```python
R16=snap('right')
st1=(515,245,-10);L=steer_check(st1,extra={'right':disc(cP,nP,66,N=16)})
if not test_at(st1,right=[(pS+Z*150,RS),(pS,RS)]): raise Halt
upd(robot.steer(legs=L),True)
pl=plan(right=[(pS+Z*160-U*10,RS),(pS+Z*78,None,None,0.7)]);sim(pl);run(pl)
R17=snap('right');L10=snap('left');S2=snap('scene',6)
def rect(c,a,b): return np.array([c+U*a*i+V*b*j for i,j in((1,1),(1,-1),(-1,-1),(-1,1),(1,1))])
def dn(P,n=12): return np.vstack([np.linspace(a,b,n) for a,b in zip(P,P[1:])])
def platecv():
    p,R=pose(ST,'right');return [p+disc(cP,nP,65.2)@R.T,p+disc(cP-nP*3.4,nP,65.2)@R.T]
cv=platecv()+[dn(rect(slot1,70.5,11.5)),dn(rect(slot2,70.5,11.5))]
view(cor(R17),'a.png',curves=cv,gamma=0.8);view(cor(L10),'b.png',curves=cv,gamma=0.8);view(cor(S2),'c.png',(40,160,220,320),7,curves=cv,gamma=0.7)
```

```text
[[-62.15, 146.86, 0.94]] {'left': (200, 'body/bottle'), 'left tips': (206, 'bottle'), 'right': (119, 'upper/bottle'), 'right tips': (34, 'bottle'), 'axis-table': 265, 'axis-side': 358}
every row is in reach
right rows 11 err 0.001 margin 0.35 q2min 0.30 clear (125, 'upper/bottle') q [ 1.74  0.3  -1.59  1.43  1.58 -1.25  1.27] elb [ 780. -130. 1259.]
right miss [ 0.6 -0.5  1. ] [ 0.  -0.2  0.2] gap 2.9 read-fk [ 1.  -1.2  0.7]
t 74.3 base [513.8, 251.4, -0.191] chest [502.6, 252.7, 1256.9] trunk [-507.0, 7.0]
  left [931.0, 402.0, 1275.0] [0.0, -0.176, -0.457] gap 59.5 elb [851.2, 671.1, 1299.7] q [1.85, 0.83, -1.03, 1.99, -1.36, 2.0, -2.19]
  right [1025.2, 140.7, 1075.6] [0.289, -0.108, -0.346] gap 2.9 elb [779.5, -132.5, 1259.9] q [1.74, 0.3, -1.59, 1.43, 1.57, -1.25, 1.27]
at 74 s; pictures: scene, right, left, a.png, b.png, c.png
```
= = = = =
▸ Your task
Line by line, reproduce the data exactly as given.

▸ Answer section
```python
R16=snap('right')
st1=(515,245,-10);L=steer_check(st1,extra={'right':disc(cP,nP,66,N=16)})
if not test_at(st1,right=[(pS+Z*150,RS),(pS,RS)]): raise Halt
upd(robot.steer(legs=L),True)
pl=plan(right=[(pS+Z*160-U*10,RS),(pS+Z*78,None,None,0.7)]);sim(pl);run(pl)
R17=snap('right');L10=snap('left');S2=snap('scene',6)
def rect(c,a,b): return np.array([c+U*a*i+V*b*j for i,j in((1,1),(1,-1),(-1,-1),(-1,1),(1,1))])
def dn(P,n=12): return np.vstack([np.linspace(a,b,n) for a,b in zip(P,P[1:])])
def platecv():
    p,R=pose(ST,'right');return [p+disc(cP,nP,65.2)@R.T,p+disc(cP-nP*3.4,nP,65.2)@R.T]
cv=platecv()+[dn(rect(slot1,70.5,11.5)),dn(rect(slot2,70.5,11.5))]
view(cor(R17),'a.png',curves=cv,gamma=0.8);view(cor(L10),'b.png',curves=cv,gamma=0.8);view(cor(S2),'c.png',(40,160,220,320),7,curves=cv,gamma=0.7)
```

```text
[[-62.15, 146.86, 0.94]] {'left': (200, 'body/bottle'), 'left tips': (206, 'bottle'), 'right': (119, 'upper/bottle'), 'right tips': (34, 'bottle'), 'axis-table': 265, 'axis-side': 358}
every row is in reach
right rows 11 err 0.001 margin 0.35 q2min 0.30 clear (125, 'upper/bottle') q [ 1.74  0.3  -1.59  1.43  1.58 -1.25  1.27] elb [ 780. -130. 1259.]
right miss [ 0.6 -0.5  1. ] [ 0.  -0.2  0.2] gap 2.9 read-fk [ 1.  -1.2  0.7]
t 74.3 base [513.8, 251.4, -0.191] chest [502.6, 252.7, 1256.9] trunk [-507.0, 7.0]
  left [931.0, 402.0, 1275.0] [0.0, -0.176, -0.457] gap 59.5 elb [851.2, 671.1, 1299.7] q [1.85, 0.83, -1.03, 1.99, -1.36, 2.0, -2.19]
  right [1025.2, 140.7, 1075.6] [0.289, -0.108, -0.346] gap 2.9 elb [779.5, -132.5, 1259.9] q [1.74, 0.3, -1.59, 1.43, 1.57, -1.25, 1.27]
at 74 s; pictures: scene, right, left, a.png, b.png, c.png
```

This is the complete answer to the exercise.